Explained: Gujarat Govt To Set Up Committee For Implementing UCC Ahead Of Assembly Polls

Gujarat Minister of State for Home Harsh Sanghvi said the state cabinet cleared a proposal to constitute the committee to examine the ways of implementing the Uniform Civil Code (UCC) during its meeting held on Saturday.

Uniform Civil Code under Article 44 of the Indian Constitution. (Representative image)
Uniform Civil Code under Article 44 of the Indian Constitution. (Representative image)

Ahead of the Gujarat Assembly polls, the Bharatiya Janata Party (BJP) government in the state on Saturday decided to set up a committee to implement the Uniform Civil Code (UCC). The Gujarat cabinet will move a proposal to constitute a committee under a retired high court judge to evaluate all the different aspects of the UCC. 

“The committee will be headed by a retired high court judge and will have three to four members,” Union minister Parshottam Rupala said.

Gujarat Minister of State for Home Harsh Sanghvi said the state cabinet cleared a proposal to constitute the committee during its meeting held on Saturday.

This is considered the last meeting of the Bhupendra Patel-led cabinet as the schedule for the state elections is expected to be announced next week.

What is the UCC?

The Uniform Civil Code (UCC) calls for the formulation of one law for India, which would be applicable to all religious communities in matters such as marriage, divorce, inheritance, and adoption. The code comes under Article 44 of the Constitution, which lays down that the state shall endeavour to secure a Uniform Civil Code for the citizens throughout the territory of India.

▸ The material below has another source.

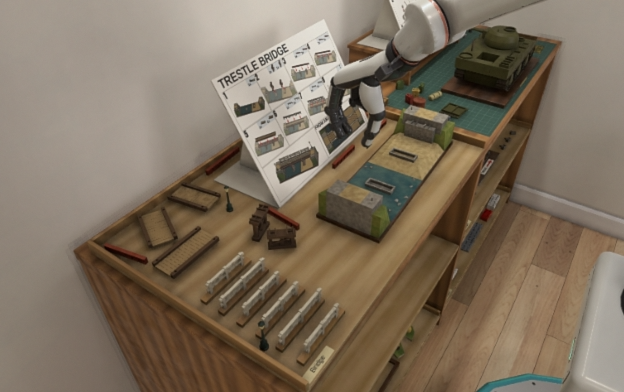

The origin of the UCC dates back to colonial India when the British government submitted its report in 1835 stressing the need for uniformity in the codification of Indian law relating to crimes, evidence, and contracts, specifically recommending that personal laws of Hindus and Muslims be kept outside such codification.

What is Article 44?

The purpose behind Article 44 is to strengthen the object of a "secular democratic republic" as enshrined in the Preamble of the Constitution.

The objective of Article 44 of the Directive Principles in the Indian Constitution was to address the discrimination against vulnerable groups and harmonise diverse cultural groups across the country.

Dr B R Ambedkar, while formulating the Constitution had said that a UCC is desirable but for the moment it should remain voluntary, and thus Article 35 of the draft Constitution was added as a part of the Directive Principles of the State Policy in part IV of the Constitution of India as Article 44. It was incorporated into the Constitution as an aspect that would be fulfilled when the nation would be ready to accept it and the social acceptance of the UCC could be made.

The political debate around UCC

The issue has been the centre of BJP's political narrative and the saffron party was the first to promise the implementation of UCC if it comes to power. The issue was part of its 2019 Lok Sabha election manifesto.

Earlier, the BJP governments in Uttarakhand and Himachal Pradesh had announced the implementation of the UCC in their states.

Status of UCC in India

Indian laws do follow a uniform code in most civil matters such as Indian Contract Act 1872, Civil Procedure Code, Transfer of Property Act 1882, Partnership Act 1932, Evidence Act, 1872 etc.

States, however, have made hundreds of amendments and, therefore, in certain matters, there is diversity even under these secular civil laws.

Recently, several states refused to be governed by the uniform Motor Vehicles Act, 2019.

As of now, Goa is the only state in India with a UCC.